Artikel ini ditulis oleh Anthony Budiawan, Managing Director PEPS (Political Economy and Policy Studies).
Saham GoTo masih terus melanjutkan tren turun, dan mencapai level terendah sejak penawaran saham perdana, atau IPO, pada awal April lalu.
Saham GoTo ditutup Rp141 per saham pada transaksi kemarin (1 Desember 2022), turun Rp10 dari rekor terendah pada transaksi sehari sebelumnya yang ditutup Rp151 per saham.
Artinya, saham GoTo pada 1 Desember 2022 sudah turun lebih dari 58 persen dibandingkan harga IPO sebesar Rp338 per saham. Dengan demikian, market cap (kapitalisasi pasar), atau nilai pasar, GoTo anjlok dari Rp400,3 triliun pada saat penawaran harga perdana menjadi tinggal Rp167 triliun saja. Gelembung market cap GoTo sedang meletus.
GoTo memang kelihatannya saja besar. Tetapi, isi sebenarnya hampa. Bisnisnya tergantung dari ‘bakar duit’. GoTo tidak pernah mendapat untung selama berdiri 10-12 tahun yang lalu. Total akumulasi rugi GoTo per 30 September 2022 sudah mencapai Rp99,3 triliun. Sekarang pasti sudah lebih dari Rp100 triliun.
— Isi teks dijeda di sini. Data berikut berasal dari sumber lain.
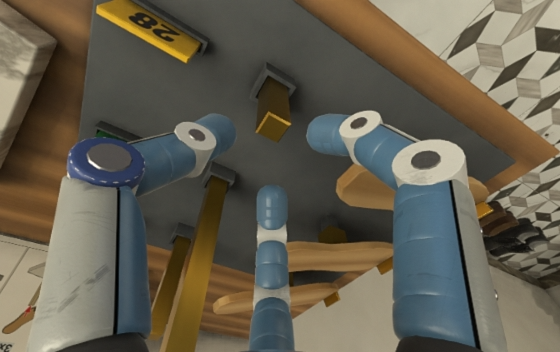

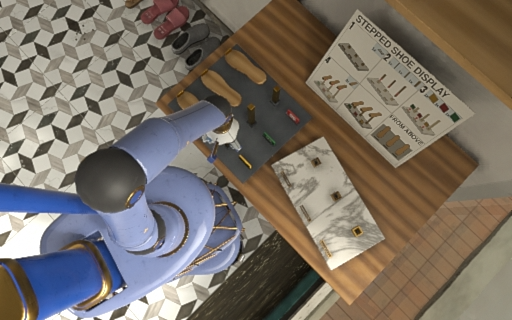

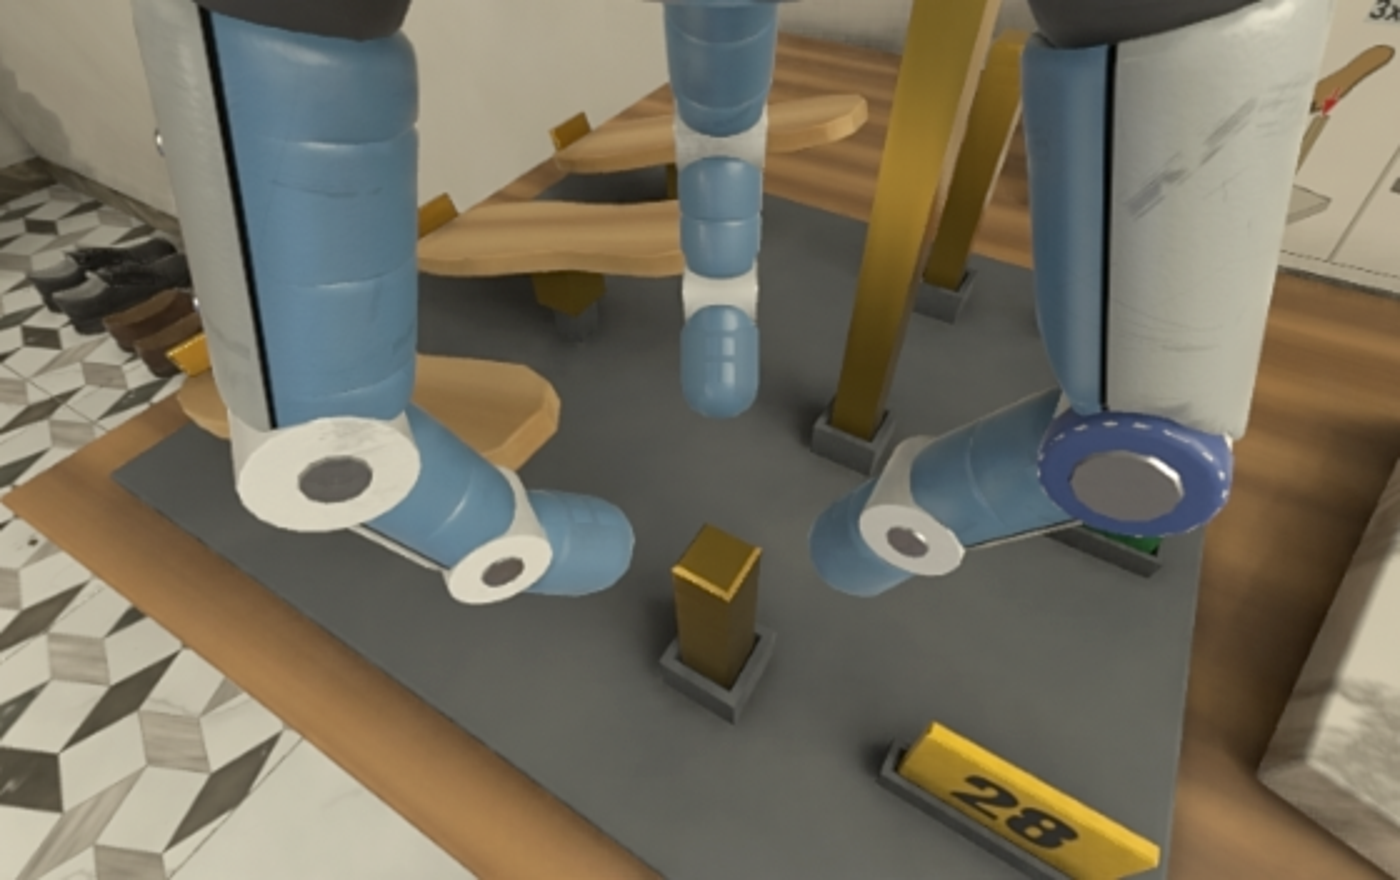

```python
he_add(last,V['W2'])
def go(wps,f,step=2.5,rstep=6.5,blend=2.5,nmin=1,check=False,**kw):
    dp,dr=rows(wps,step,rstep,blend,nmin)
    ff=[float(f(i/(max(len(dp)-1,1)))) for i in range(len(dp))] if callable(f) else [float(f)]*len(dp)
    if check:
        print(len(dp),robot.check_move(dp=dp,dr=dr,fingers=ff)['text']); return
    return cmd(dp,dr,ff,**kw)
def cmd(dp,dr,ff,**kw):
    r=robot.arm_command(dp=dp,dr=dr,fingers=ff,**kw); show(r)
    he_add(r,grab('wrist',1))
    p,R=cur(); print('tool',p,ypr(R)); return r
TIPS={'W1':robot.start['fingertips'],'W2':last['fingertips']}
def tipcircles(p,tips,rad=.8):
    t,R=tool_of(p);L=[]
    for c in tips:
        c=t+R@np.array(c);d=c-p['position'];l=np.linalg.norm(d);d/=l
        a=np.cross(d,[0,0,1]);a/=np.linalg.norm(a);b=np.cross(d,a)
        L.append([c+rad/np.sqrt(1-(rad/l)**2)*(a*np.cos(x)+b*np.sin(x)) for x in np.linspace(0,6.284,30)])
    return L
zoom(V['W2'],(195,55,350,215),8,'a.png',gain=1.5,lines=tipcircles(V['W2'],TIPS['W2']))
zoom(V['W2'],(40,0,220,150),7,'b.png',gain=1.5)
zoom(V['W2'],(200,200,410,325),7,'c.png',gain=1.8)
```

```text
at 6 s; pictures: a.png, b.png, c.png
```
Anehnya, Telkomsel yang merupakan bagian dari BUMN kok mau membeli saham GoTo yang jelas-jelas sedang rugi, dan kemungkinan besar tidak akan bisa memperoleh untung. Apakah ada yang paksa beli? Siapa? Perlu diusut.
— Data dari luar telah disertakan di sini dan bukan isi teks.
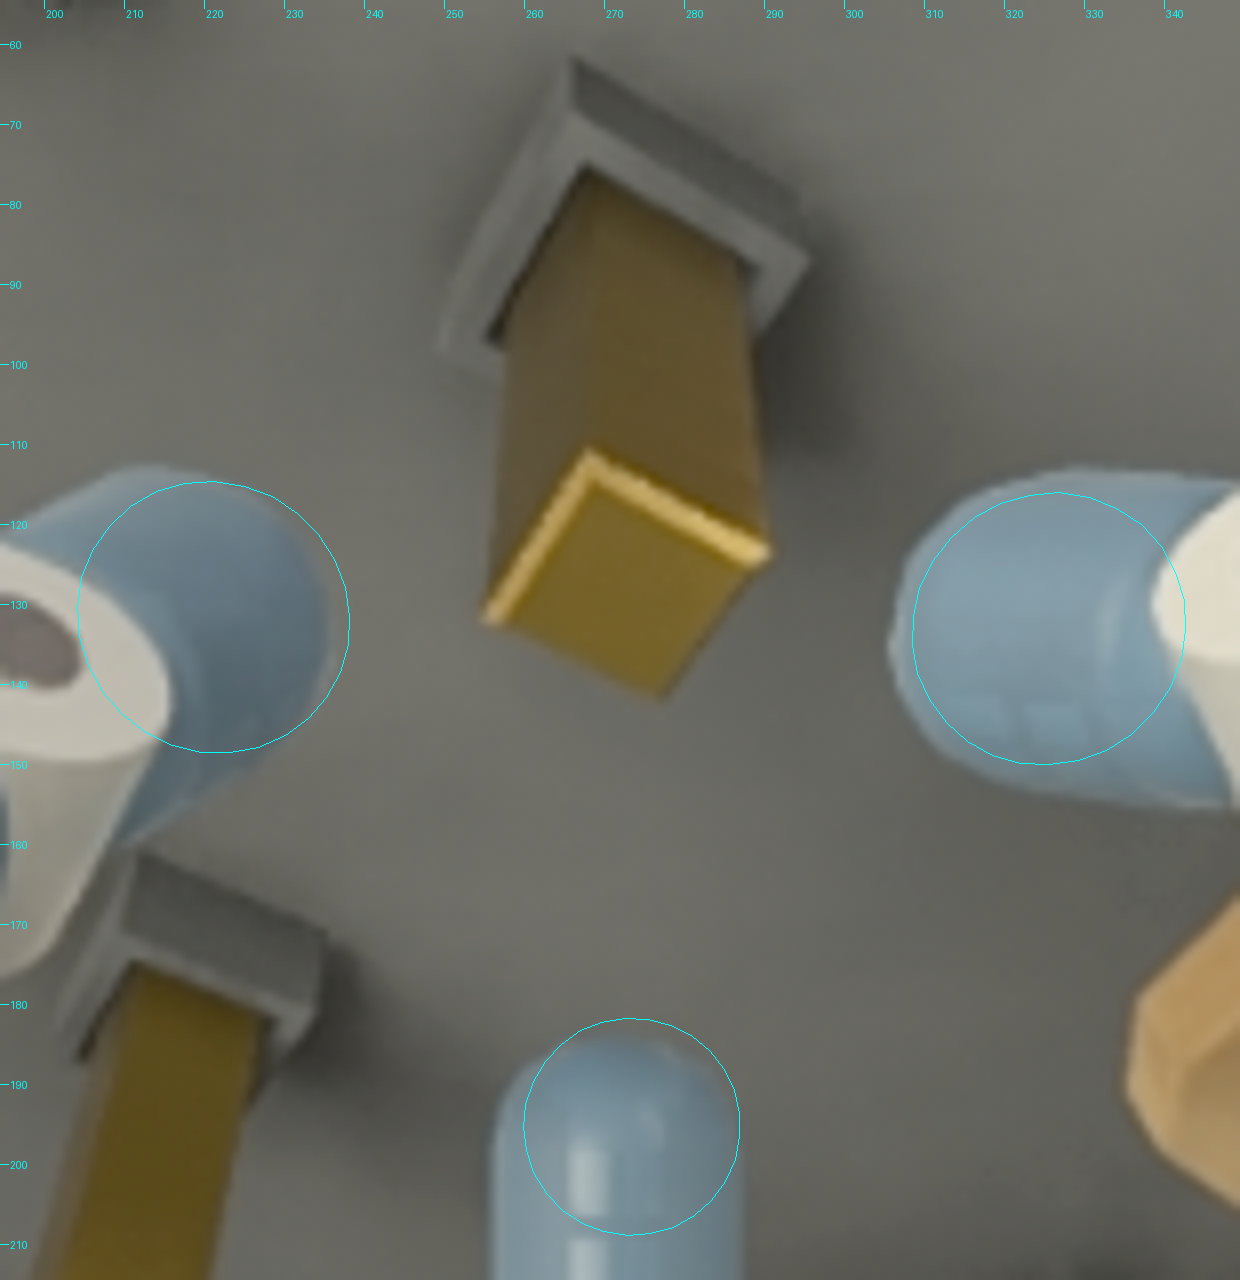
Karena, membeli saham GoTo dengan kondisi perusahaan rugi terus seperti itu, Telkomsel dengan sadar, dan sengaja, melakukan spekulasi, tepatnya gambling, dengan taruhan sebesar nilai pembelian saham Rp6,4 triliun.
Dengan menggunakan harga Rp141 per saham, Telkomsel mengalami rugi Rp3,06 triliun dari investasi di saham GoTo ini. Memang rugi ini fluktuatif. Artinya, masih bisa membesar lagi. Karena harga saham GoTo masih sangat mungkin turun lagi. Maka itu, kerugian investasi Telkomsel ini akan menjadi kerugian negara, yang disengaja.
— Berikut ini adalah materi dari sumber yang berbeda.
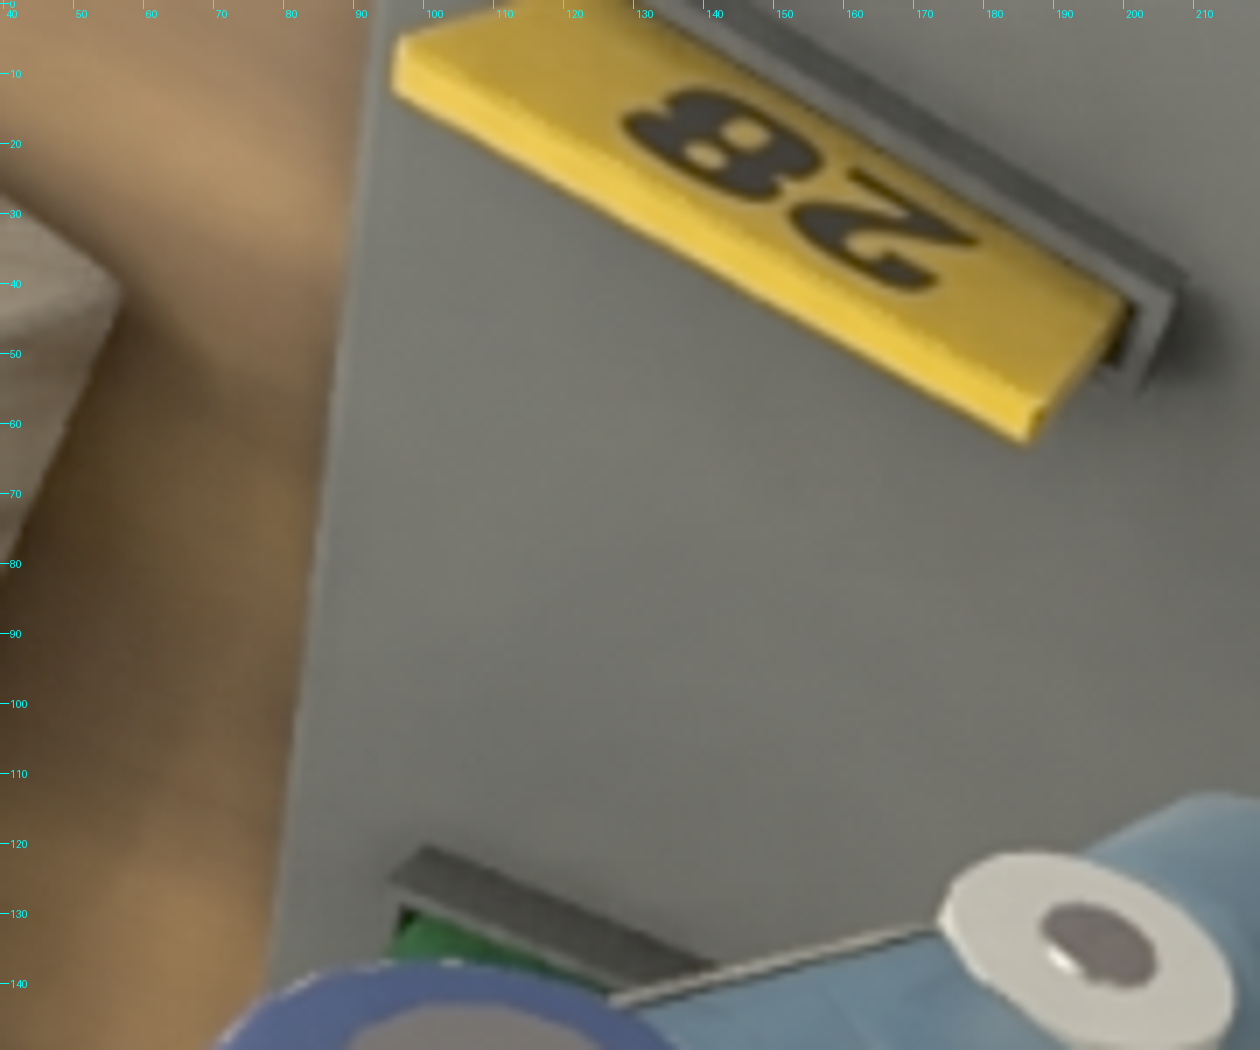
Karena, di dalam prospektus GoTo sudah dijelaskan bahwa GoTo tidak bisa memperkirakan prospek bisnisnya di waktu-waktu mendatang, GoTo sangat pesimis dapat memperoleh laba, GoTo sangat pesimis dapat membagikan dividen, dan GoTo secara eksplisit mengatakan bahwa tingkat pengembalian investasi di saham GoTo kemungkinan diperoleh dari kenaikan harga saham, yang mungkin tidak pernah terjadi.
Secara teori, harga saham perusahaan yang sedang rugi, dengan akumulasi rugi yang sangat besar, dengan prospek bisnis ke depan tidak pasti dan cenderung masih akan rugi, tidak mungkin akan bisa naik. Kenaikan harga saham pada kondisi seperti ini patut diduga karena spekulasi atau dimanipulasi.
Anehnya juga, kenapa OJK memberi izin IPO kepada GoTo yang prospek bisnisnya tidak jelas, suram, dan diperkirakan tidak bisa memperoleh keuntungan di masa depan? Apa ada permainan? Atau ada permainan apa?
Maka itu, OJK wajib bertanggung jawab atas (potensi) kerugian investor publik yang mencapai puluhan triliun rupiah. Karena lalai melindungi investor publik.